Two Tribes: Weak I3 Sales Have BMW Execs Battling Over Company's EV Future

Steph Willems
by Steph Willems

The LAPD liked them enough to buy a bundle, but lackluster demand for the oddly proportioned i3 has BMW executives locked in a battle over the brand’s product direction.

“Do we, or don’t we?” is the question, aimed squarely at the automaker’s plans to develop a number of electric vehicles. If this one isn’t selling well, some of the company’s top brass figure, why would we invest in building more?

According to Automotive News, the two camps are so divided that BMW’s management board has planned an intervention.

Most German automakers appear gung-ho on electric vehicles, with big plans to make EVs a significant part of their fleet. However, BMW isn’t so sure how many eggs it wants to throw in that basket.

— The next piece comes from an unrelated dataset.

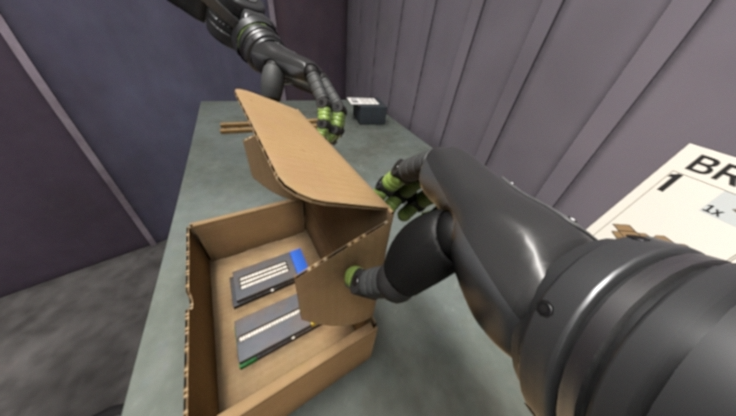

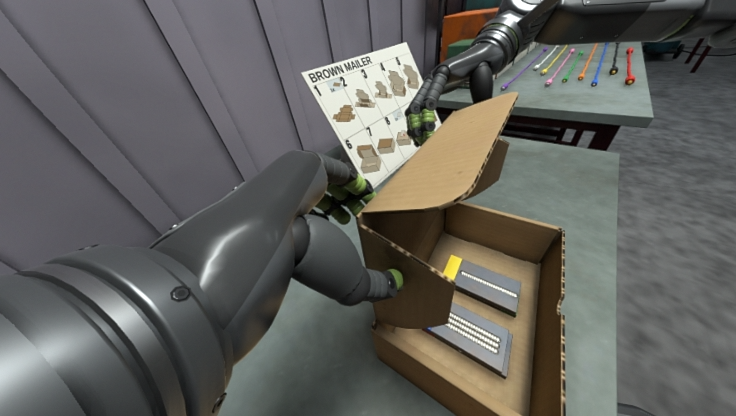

Sales of the i3, which is available as a pure battery EV or an extended-range EV, barely topped 11,000 units sold in the U.S. last year. European sales barely topped U.S. figures. In California this past June, one dealer offered a free i3 lease with the purchase of a new BMW. That doesn’t do anything to give company execs much confidence in consumer demand.

The i3 project was ex-CEO Norbert Reithofer’s baby. In his current role as supervisory board chairman, Reithofer has reportedly leaned on his successor, Harald Krueger, to expand the brand’s electric lineup. In a plan announced earlier this year, BMW said it wants seven “i” vehicles, with the possibility of an electric Mini.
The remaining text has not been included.